There were more changes in 2008, as the snowboarding event was moved to the Keystone ski resort near Boulder, Colorado. The competitive eating and ultimate competitions were also added that year. Also, the Nationals debuted on terrestrial television when CBS Sports aired the first of eight one-hour episodes on May 25.

==Beach volleyball==
In 2006, the AVP sanctioned a combine that selected 8 players from 8 colleges and paired them into teams (title was won by Bibiana Candelas (USC)/Paula Gentil (Minnesota)). In 2007 Nebraska (Jordan Larson/Sarah Pavan) won an invitational competition of 8 colleges, which featured only two players per school, as opposed to entire teams. 2008 saw Texas win an invitational, sponsored by AVCA and AVP, involving 6 schools with four pairs teams each. In 2009, USC prevailed over an invited field of 8 colleges with four pairs teams each. In 2010, the competition reverted to one pairs team per school, with 12 colleges invited; it was won by Loyola Marymount (Emily Day/Heather Hughes). The two-player team format continued in 2011, except that players were paired with different partners from other schools for every match, until the semi-final winners were determined. That year there was also a men's competition in the same format. In 2012, the event was conducted by the American Volleyball Coaches Association and featured Long Beach State vs. Pepperdine in the final.

==Hosts==
The 2008 event hosts were Jonny Moseley, Olympic champion in moguls skiing, and Jenn Brown. Carter Blackburn was the boxing announcer, and Chris McGee and Holly McPeak called the beach volleyball matches.

==Sponsors==
Because the event was not NCAA-sanctioned, sponsors could display their advertising at the competition venues. In 2008, they included Edge shave gel and Jack in the Box.

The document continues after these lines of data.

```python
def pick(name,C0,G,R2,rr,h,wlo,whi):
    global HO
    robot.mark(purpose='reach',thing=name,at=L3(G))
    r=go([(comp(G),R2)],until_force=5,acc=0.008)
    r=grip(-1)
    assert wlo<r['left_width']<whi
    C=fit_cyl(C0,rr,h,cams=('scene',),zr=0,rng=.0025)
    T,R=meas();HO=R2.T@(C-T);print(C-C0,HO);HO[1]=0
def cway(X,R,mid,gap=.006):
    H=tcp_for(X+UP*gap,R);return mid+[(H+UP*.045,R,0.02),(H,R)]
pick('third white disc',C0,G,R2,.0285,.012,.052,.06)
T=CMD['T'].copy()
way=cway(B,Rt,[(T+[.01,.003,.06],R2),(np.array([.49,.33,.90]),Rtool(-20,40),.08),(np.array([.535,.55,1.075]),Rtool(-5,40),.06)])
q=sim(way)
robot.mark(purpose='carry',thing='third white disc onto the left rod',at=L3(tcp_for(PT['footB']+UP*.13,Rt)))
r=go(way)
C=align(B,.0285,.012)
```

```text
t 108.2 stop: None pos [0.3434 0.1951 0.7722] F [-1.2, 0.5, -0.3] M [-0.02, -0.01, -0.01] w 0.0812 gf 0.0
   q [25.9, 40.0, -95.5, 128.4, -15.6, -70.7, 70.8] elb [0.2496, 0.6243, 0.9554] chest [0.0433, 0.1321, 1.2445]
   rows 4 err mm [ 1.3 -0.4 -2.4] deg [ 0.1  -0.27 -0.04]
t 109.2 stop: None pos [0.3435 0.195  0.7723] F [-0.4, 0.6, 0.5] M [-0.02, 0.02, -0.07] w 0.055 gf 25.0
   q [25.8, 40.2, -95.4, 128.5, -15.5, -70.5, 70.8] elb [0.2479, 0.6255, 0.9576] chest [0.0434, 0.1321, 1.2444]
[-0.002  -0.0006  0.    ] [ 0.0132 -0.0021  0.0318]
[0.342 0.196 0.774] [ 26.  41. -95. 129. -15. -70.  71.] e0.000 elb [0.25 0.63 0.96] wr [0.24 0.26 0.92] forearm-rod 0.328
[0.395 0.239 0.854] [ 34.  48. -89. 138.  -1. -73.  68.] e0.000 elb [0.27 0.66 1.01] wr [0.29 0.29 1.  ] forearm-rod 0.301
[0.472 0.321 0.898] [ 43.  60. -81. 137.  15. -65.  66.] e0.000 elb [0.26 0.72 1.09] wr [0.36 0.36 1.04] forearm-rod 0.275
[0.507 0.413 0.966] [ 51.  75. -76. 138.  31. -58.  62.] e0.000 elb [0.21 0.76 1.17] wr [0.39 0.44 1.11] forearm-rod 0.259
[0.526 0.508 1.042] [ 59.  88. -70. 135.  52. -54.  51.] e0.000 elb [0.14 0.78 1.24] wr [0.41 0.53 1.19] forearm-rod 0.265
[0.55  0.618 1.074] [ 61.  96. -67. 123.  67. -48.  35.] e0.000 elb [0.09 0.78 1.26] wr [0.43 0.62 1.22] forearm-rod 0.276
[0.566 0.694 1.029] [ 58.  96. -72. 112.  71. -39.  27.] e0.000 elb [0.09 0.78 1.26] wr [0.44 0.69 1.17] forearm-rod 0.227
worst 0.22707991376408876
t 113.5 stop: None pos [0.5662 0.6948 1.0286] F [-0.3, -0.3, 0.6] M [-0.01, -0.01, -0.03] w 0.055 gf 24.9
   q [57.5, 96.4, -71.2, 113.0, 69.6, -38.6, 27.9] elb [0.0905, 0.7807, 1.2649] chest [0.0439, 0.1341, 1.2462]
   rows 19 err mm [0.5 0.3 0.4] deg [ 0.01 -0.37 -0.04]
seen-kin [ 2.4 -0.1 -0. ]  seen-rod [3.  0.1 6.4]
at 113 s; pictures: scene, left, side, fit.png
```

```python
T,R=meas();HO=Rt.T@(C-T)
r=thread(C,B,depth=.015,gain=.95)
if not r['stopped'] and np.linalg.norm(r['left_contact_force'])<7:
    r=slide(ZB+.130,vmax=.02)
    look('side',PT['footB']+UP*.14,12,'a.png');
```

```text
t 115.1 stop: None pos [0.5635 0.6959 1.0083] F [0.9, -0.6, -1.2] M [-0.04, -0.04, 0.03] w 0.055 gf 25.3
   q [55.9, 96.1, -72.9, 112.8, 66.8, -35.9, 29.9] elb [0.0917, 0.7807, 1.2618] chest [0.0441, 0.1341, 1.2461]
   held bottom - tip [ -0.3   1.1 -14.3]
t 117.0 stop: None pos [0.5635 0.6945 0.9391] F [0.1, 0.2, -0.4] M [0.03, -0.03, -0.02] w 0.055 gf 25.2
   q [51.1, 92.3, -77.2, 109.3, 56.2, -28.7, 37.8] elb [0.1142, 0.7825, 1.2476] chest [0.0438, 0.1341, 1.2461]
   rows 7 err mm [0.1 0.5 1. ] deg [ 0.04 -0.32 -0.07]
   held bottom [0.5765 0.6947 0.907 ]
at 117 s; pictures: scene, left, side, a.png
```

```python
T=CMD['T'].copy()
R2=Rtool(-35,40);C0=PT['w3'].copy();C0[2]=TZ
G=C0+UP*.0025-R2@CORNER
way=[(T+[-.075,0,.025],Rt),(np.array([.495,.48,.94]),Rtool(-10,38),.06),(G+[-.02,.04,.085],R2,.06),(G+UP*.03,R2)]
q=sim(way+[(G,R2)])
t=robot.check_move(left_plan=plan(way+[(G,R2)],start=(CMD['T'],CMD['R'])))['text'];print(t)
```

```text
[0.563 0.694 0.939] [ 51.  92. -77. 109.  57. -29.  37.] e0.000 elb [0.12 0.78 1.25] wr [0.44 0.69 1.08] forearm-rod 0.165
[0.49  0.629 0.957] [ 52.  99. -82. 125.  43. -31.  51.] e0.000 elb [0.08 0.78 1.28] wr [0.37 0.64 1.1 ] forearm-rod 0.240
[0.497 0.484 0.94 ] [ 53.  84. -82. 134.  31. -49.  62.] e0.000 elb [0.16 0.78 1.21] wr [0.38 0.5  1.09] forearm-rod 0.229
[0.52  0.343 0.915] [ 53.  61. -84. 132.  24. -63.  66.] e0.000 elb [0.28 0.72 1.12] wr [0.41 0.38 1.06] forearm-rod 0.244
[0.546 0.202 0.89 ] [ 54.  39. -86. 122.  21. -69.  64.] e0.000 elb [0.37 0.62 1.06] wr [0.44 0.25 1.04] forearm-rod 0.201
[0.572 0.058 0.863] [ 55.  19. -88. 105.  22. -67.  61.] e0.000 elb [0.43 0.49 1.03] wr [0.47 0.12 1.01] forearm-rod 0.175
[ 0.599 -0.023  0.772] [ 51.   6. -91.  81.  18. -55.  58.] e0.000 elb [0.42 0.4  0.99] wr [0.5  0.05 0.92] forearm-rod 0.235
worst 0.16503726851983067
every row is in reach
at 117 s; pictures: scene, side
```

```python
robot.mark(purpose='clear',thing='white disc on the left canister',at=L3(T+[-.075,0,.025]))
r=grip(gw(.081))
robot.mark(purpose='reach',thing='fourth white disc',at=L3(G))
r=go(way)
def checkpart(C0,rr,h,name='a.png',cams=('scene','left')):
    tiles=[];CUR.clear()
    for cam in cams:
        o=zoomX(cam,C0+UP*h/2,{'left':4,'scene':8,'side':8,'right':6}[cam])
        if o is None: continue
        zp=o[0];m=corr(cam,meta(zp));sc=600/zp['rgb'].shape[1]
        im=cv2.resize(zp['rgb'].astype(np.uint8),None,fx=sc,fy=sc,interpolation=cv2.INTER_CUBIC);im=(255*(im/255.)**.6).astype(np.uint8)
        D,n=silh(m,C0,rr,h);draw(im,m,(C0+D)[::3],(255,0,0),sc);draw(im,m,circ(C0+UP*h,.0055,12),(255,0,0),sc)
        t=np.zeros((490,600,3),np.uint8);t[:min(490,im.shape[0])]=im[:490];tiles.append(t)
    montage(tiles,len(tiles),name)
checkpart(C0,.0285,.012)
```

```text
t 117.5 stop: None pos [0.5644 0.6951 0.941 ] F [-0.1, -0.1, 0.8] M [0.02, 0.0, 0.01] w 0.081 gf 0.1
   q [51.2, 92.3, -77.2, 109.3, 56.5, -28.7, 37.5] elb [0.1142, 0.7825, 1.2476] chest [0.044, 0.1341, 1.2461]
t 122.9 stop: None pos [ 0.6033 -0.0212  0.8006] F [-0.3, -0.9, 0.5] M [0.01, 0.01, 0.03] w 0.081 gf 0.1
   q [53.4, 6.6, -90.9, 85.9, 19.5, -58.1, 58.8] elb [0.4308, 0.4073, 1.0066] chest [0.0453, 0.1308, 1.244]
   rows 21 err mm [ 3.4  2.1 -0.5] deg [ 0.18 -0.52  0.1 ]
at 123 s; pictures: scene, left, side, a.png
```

==Additional information==
Of the events on the Collegiate Nationals/Alt Games program, only two had any ties to actual NCAA sports at the time. Many of the beach volleyball players also played in the indoor version of the game; beach volleyball later became an NCAA sport that held its first official championship in 2016. Boxing was an NCAA-sanctioned sport until 1961, when the death of a boxer who attended Wisconsin caused the organization to drop the sport.